Epileptic Focus Localization via Brain Network Analysis on Riemannian Manifolds.

OBJECTIVE

Brain network connectivity analysis plays an important role in computer-aided automatic localization of seizure onset zone (SOZ) from Intracranial Electroencephalography (iEEG). However, how to accurately compute brain network dynamics is still not well addressed. This work aims to develop an effective measure to find out the dynamics for SOZ localization.

METHODS

Given multiple-channel iEEG signals, the ictal process involves continuous changes of information propagation.
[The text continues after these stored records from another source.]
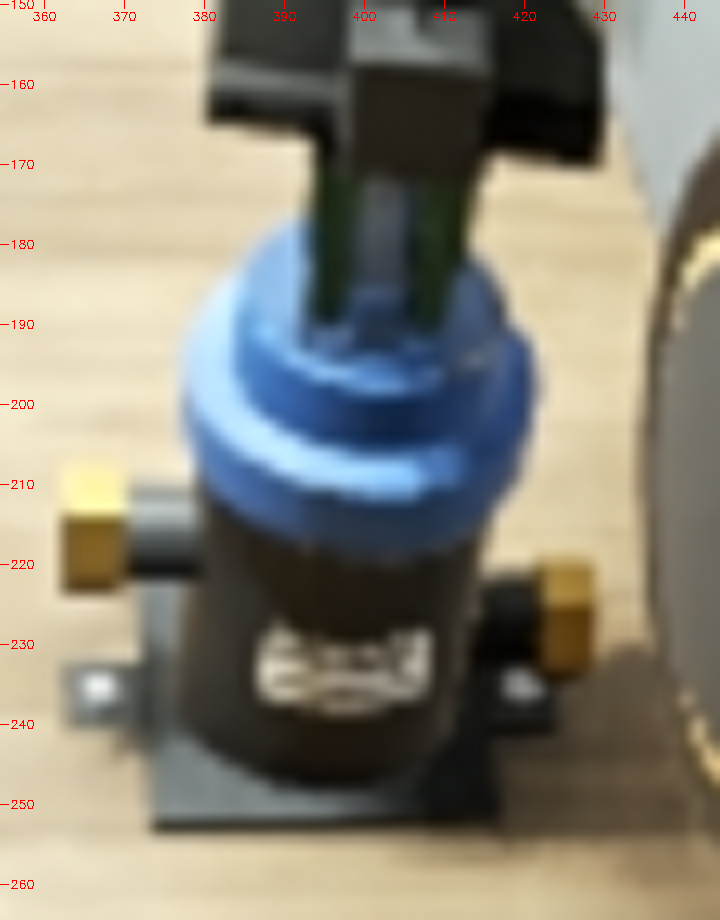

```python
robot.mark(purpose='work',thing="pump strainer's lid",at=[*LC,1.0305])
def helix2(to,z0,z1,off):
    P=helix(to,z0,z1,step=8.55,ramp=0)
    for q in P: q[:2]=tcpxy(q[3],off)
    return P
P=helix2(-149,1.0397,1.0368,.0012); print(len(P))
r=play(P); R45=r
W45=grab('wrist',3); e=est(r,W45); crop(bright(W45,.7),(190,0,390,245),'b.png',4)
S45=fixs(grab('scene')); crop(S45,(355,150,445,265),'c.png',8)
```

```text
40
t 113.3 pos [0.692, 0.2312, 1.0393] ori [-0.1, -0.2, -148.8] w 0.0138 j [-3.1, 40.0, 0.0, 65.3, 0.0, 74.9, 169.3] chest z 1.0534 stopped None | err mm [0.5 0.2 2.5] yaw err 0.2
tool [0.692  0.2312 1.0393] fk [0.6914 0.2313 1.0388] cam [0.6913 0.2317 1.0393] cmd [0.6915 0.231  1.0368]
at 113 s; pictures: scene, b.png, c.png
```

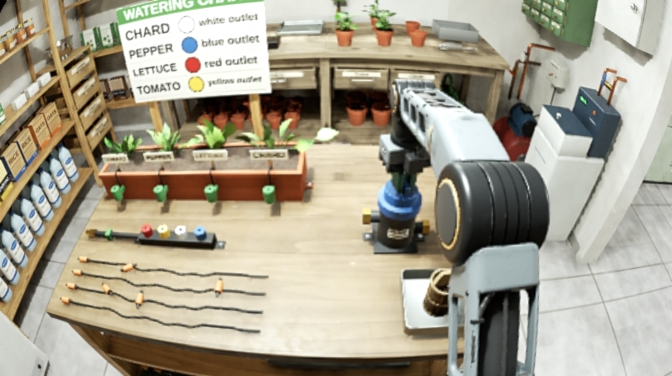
In each time slot, the connectivity relationship between channels can be represented as a matrix. Since the matrices from different time slots do not lie on vector spaces, the similarity between them cannot be computed directly. In this paper, we regard the matrices as points on a Riemannian manifold, so that the similarity can be measured by the geodesic distance on the manifold. It addresses the information-losing problem in existing methods using a vector to approximate a matrix. With the Riemannian method, the brain network dynamics are figured out by clustering methods. A temporal segmentation process is applied to refine the segments for SOZ localization.

RESULTS

Our method is evaluated on six epilepsy patients, and the SOZ localization performance is evaluated by the area under the curve (AUC) score. Overall, our method obtains an average AUC score of 0.875, which outperforms the existing approaches.

CONCLUSION

Our method preserves more information in measuring the relationship between brain connectivity descriptors, thus is more robust for SOZ localization.

SIGNIFICANCE

Our method has great potentials for clinical epilepsy treatments.